与幸吉という青年は、天与呪縛による先天的な五体不満足を抱えていた。そんな彼は、この世界において、最も悪魔に近い存在に魂を売り、健康的な肉体を得ることに成功した。
与幸吉は阿部高和と『縛り』を交わし、阿部の多種多様な術式によって、健康的な肉体を得る。
その対価として、日本全土に展開可能な傀儡操術を用いて、阿部にとっての魅力的な「いい男」の居場所を提供する。
また、与幸吉は阿部と取引をすると同時に、羂索を中心とする呪霊側にも阿部が約束を守らなかった際の保険として、取引を持ち掛けていた。しかし、阿部が約束を守り、与幸吉に健康的な肉体を提供したため、呪霊側との取引は必要なくなった。
京都校の同級生にとって危険な呪霊側を排除しつつ、自分の所業を隠すための手段として、与幸吉は超小型の傀儡を展開し、呪霊側が活動している際の位置情報を追跡、リアルタイムで阿部に共有することを選んだ。
その結果、呪霊・呪詛師側が、国外から天内理子と黒井美里を拉致し、夏油傑をおびき出すために待機していたビルに阿部高和が襲撃、小物とみなしていた一人の青年により計画が瓦解するという、呪霊・呪詛師側にとっては悪夢のようなできごとが発生した。
「うほ、いい男ばっかりじゃないの。とことん楽しませてやるからな。領域展開【くそみそテクニック】」
襲撃した阿部高和が領域を展開した瞬間、世界が一変した。
公園の公衆トイレにベンチ。そこに阿部高和が約20年近く掘り続け、ガチホモに目覚めた被害者たちが見渡す限り集結していた。
阿部高和の領域展開【くそみそテクニック】。それは阿部に掘られたことにより、ガチホモに目覚めた人間、呪霊を阿部と同水準の能力を持たせ、一時的に召喚するハッテン場構築能力である。そして、有効範囲は阿部が指定した範囲にほぼ無限に拡大可能であるため、場所さえ特定できれば、即展開可能といる利点がある。
この領域展開の恐ろしい部分は阿部が掘れば、掘るほど人数が増え、全員が阿部と同じスペックで召喚されることである。
「儂に触れるな!な、なんだこれは、身体が動かん」
漏瑚は既にガチの虜だ
「待て、私に穴などない。擦り付けるな!」
陀艮は既にガチの虜だ。
くそみそテクニックの有効範囲の拡大に伴い、周辺で待機していた呪霊・呪詛師たちが虜になり、公衆トイレに向かって列を作って歩いていく。
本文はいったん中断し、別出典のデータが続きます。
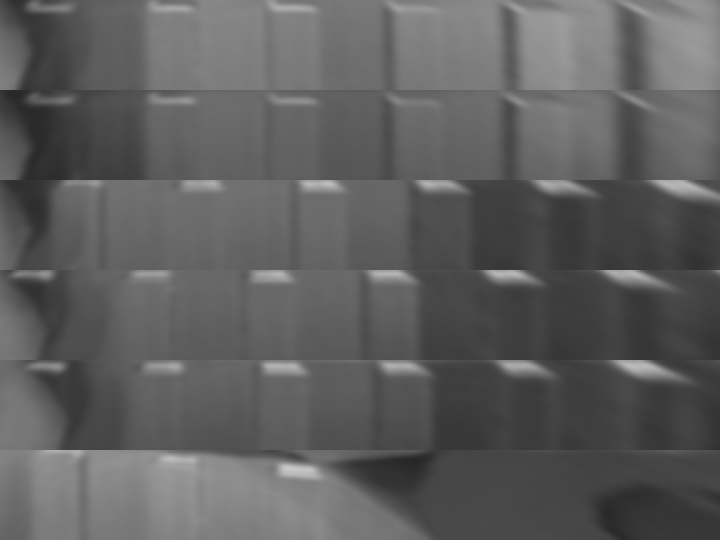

顔は引き攣り、嫌だと懸命に拒否しているものの、徐々に公衆トイレに引っ張られていく。領域内にアッーという悲鳴が鳴り響く。
「私はなんともありませんが、本体がいるであろう公衆トイレに近づけません。一体どうすれば」
花御は精神が女性よりだったため、被害は待逃れたものの、何もできず、右往左往するしかない。木の根で公衆トイレ付近を覆ってもガチホモに壊させれ、被害を少しでも減らそうと足場を作り、上空に数名逃がしても、ガチホモに追いつかれる。
「いや、どうすんのコレ。無為転変も使えないし、領域展延もたぶん駄目だね」
性別を女性に変更することで難を逃れたものの、真人にも当初の作戦通り、掘られた味方を回収して、性別を変更させ、『縛り』のペナルティから消耗させるしかない。
「出てくるまで待つしかないね」
女性の身体に入り込んでいるため、効果の適用外だった羂索が答えた。
「出てこないじゃん」
真人の指摘通り、公衆トイレに吸い込まれた味方の誰も出てこない。公衆トイレの周辺でガチホモに襲われ、公衆トイレに連れ込まれるという地獄絵図の中で、公衆トイレから誰も出てこない。
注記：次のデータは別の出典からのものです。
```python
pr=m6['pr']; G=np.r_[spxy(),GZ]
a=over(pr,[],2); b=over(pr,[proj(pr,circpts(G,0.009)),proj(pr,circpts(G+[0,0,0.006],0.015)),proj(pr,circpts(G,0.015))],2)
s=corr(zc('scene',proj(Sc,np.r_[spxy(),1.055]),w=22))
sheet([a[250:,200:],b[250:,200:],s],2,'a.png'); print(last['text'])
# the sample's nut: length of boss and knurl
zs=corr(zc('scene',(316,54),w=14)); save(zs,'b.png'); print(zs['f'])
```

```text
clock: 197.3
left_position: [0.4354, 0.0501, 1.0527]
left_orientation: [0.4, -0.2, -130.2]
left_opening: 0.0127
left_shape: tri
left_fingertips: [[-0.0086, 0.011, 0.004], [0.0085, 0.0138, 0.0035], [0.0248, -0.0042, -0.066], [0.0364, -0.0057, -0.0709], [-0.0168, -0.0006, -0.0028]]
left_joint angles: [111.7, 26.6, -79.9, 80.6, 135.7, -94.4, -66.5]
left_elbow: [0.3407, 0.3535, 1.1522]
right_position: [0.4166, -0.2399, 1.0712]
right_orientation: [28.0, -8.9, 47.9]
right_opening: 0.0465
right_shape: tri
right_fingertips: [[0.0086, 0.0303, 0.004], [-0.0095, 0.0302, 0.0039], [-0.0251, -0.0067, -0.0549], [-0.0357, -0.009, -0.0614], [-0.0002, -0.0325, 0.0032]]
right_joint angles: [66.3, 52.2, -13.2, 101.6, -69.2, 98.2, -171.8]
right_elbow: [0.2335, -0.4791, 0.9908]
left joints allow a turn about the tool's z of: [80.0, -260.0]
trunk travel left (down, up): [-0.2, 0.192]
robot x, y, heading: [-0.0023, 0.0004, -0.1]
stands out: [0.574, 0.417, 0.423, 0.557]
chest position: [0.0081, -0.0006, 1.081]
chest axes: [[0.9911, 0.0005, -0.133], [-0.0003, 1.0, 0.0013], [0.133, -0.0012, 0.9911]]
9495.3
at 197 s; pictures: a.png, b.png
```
領域が展開されてから数分、公衆トイレに吸い込まれる人数は増えど、出てくる人数はゼロ。つまり、全員掘られ続けているのだ。
「大丈夫。そのうち出てくるさ、領域展開は無限に継続可能なものじゃない。」
領域展開を長時間継続することは不可能。故に羂索にはまだ余裕があった。
数十分が経過し、誰も公衆トイレから出てこず、阿部高和の領域展開に呪具で性別を「女性」変更した五条悟が突入してくるまでは
健康的な肉体を得た与幸吉が講じたもう一つの策、それは担任である歌姫にコンタクトを取り、リベンジに燃える五条悟に阿部高和の居場所を通達すること。
一つの闘争が今、終わろうとしていた。
与幸吉君の場合、他に手段がなくて、真人と契約していましたが、本作品では阿部さんがいるので、阿部さんと契約してもらいました。
完結まで後3話。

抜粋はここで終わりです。